Hasta aquí hemos hecho mención a las perplejidades, tanto en
uno como en otro caso, de laberintos exteriores. Pero en un sentido profundo,
nadie desconoce que el laberinto es una metáfora de la “interioridad”, una
creación que nos servirá para sortear los distintos obstáculos y alcanzar la
puerta o para perdernos. Y en este sentido nos preguntamos: ¿A qué está atado
el babilonio? ¿Cuál es su cárcel, su laberinto? : su ego.
Donde hay “ego”, donde hay demasiada “personalidad”, no puede haber Amor, no puede haber Dios
porque uno se ha convertido en el principio y fin de sí mismo. Ha cerrado la
puerta. En consonancia con esta idea se encuentra el significado de la palabra
“kabaláh”:
“…el vocablo ‘Kabaláh’ significa literalmente ‘recepción’;
su estudio prepara al hombre para recibir todos los grados y planos de la vida
como una realidad única” (…) “La verdadera construcción en la cual debemos
invertir nuestros esfuerzos en la construcción interior. Hasta que el hombre no
sea íntegro en su interior, nada de lo que haga perdurará”[10]
No se trata de
desvalorizar las obras de los hombres –como en este caso la del babilonio- sino
de alertar sobre el peligro de la “vanidad”, que convierte al ser humano en un
hombre fragmentado, es decir, que no se considera parte de un todo, de un mismo
organismo. Se trata de comprender que uno debe tocar “su partitura” en la
sinfonía total. Esta idea la expresa, acabadamente, J.R.R Tolkien en su
Silmarilion.
Se trata, también, de
enfatizar sobre lo ilusiorio del ego. Vivimos en una época “egotista”, en la
cual primero estoy yo y después el bien común. Cuidamos, protegemos y
engordamos aquello que llamamos “ego” y que, irónicamente, es una ilusión,
además de ser efímero. Sidharta Gautama dice:
“Para alcanzar la verdad es indispensable reconocer lo
ilusorio de la personalidad”[11]
Se trata, en
definitiva, de materializar en nuestro ser lo que Buda o Cristo han logrado:
trascenderse, pasar del “ego” al “sí mismo”.

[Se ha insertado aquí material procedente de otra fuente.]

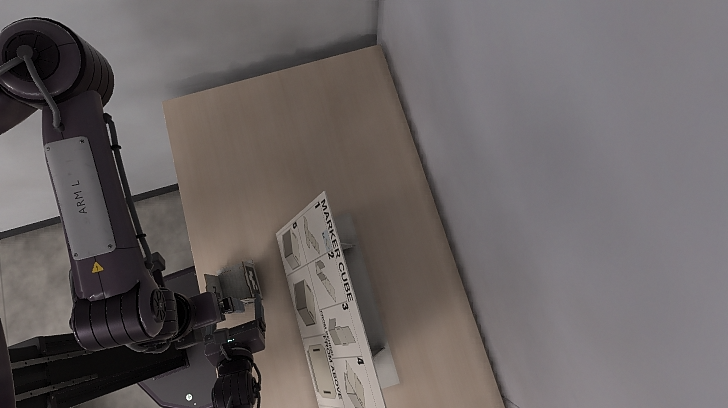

En relación con el carácter efímero de las cosas humanas el
texto de Borges es explícito. Dice que el árabe “juntó sus capitanes y sus
alcaldes y estragó los reinos de Babilonia con tan venturosa fortuna que
derribó sus castillos, rompió sus gentes e hizo cautivo al mismo rey”. Luego el
narrador nos dirá que el babilonio será atado y subido a un camello veloz y
llevado al medio del desierto.
Nos detenemos en
esta imagen porque es la contrapartida de la de Cristo, montado en un asno,
entrando a la ciudad de Jerusalén, escena que representa el “triunfo sobre las
fuerzas maléficas”[12]. Aquí sucede, exactamente lo contrario. Y si bien no
desconocemos que es el árabe, en última instancia, quien “conduce”, el
simbolismo de la “atadura” a un animal
que lo va llevando es lo que importa. ¿A qué está atado el babilonio,
incluso después de descender de la bestia que lo ha trasladado? Pues a
distintas cosas: en primer lugar: a la “ley de la causa y del efecto” (Recordar
que él, en su reino, quiso perder al árabe cuando lo hizo ingresar a su obra.

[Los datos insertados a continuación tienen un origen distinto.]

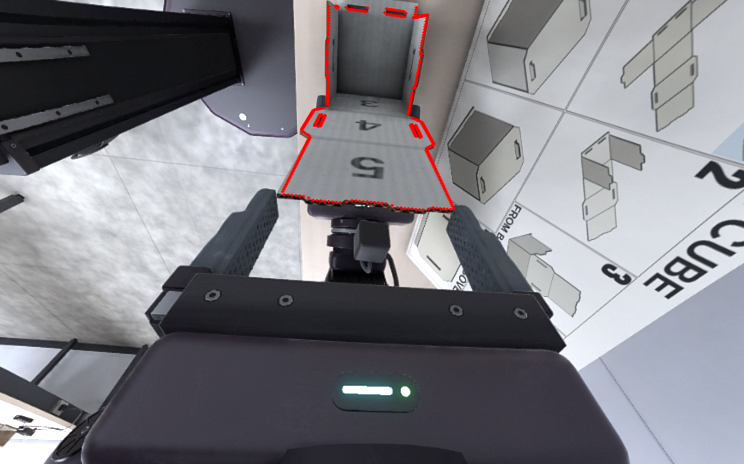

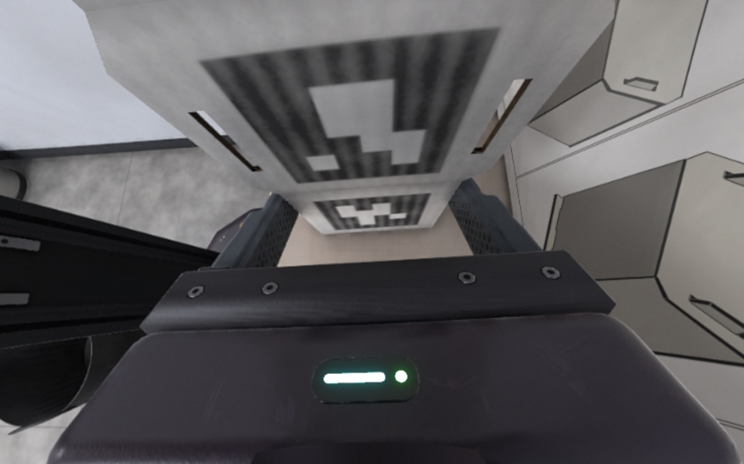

No lo asistió y no le importó que muriese. Esto no aconteció porque el hombre
del desierto era una persona de fe y Dios lo auxilió.). En segundo lugar: a su
ego. Y en tercer lugar: a sus propios miedos.
Pero todo esto no
deja de ser una abstracción hasta tanto el hombre no se pulse con Máljut, con
la “realidad”. Y, entonces, lo que parece ser una simple venganza adquiere una
dimensión superior: el árabe no lo sacrifica, simplemente lo desata y lo abandona
enfrentándolo con la “Obra de Dios”, un
laberinto que no tiene escaleras ni muros ni pasadizos ni galerías que
recorrer.
Comenzamos este
trabajo diciendo que el Árbol de la
Vida cabalista es “un
mapa para la liberación del hombre” y, también, en palabras de Ione Szalay, que
la sefiráh Máljut, la realidad, es el lugar en donde el hombre debe “coronar el
reino”, enfrentarse consigo mismo. Y ésta, que es la “madre de todas las
batallas”, se juega tanto en lo interior como en lo exterior porque lo
invisible se hace visible.
¿Cómo se sale del
laberinto? Pues como han dicho, de distintas maneras, los grandes maestros
espirituales que ha tenido la humanidad: “por arriba”. Ralph Metzner nos explica:
“El laberinto es un
símbolo particularmente apto para la mente condicionada, vinculada a la
ansiedad y a la defensa. En un laberinto, al igual que en esta clase de
pensamiento, no podemos ver a dónde vamos; discurrimos por callejones sin
salida, hacia atrás, hacia los lados, y en círculo, normalmente sin saberlo;
tenemos que volvernos atrás, volver sobre nuestros pasos, analizar, suponer,
examinar, proyectar, y cosas por el estilo…, y aun así es posible que nunca
encontremos la salida.” (…) “‘Volando hacia las alturas’ es una metáfora
ascendente, análoga a subir a un árbol o una montaña. Simboliza la libertad de
elevarse a dimensiones más altas de conciencia, a los mundos espirituales
superiores, donde alcanzamos una perspectiva trascendente de los patrones de
nuestro destino.”[13]
El hombre se mira en un espejo y éste le devuelve una imagen
que lo desconcierta.
Entonces, pregunta:
- ¿Quién soy?
- La máscara-
responde el espejo.
- ¿Y qué hay
detrás de ella?
- Cuando
comprendas que hombre, tierra y humildad son una misma palabra, lo sabrás.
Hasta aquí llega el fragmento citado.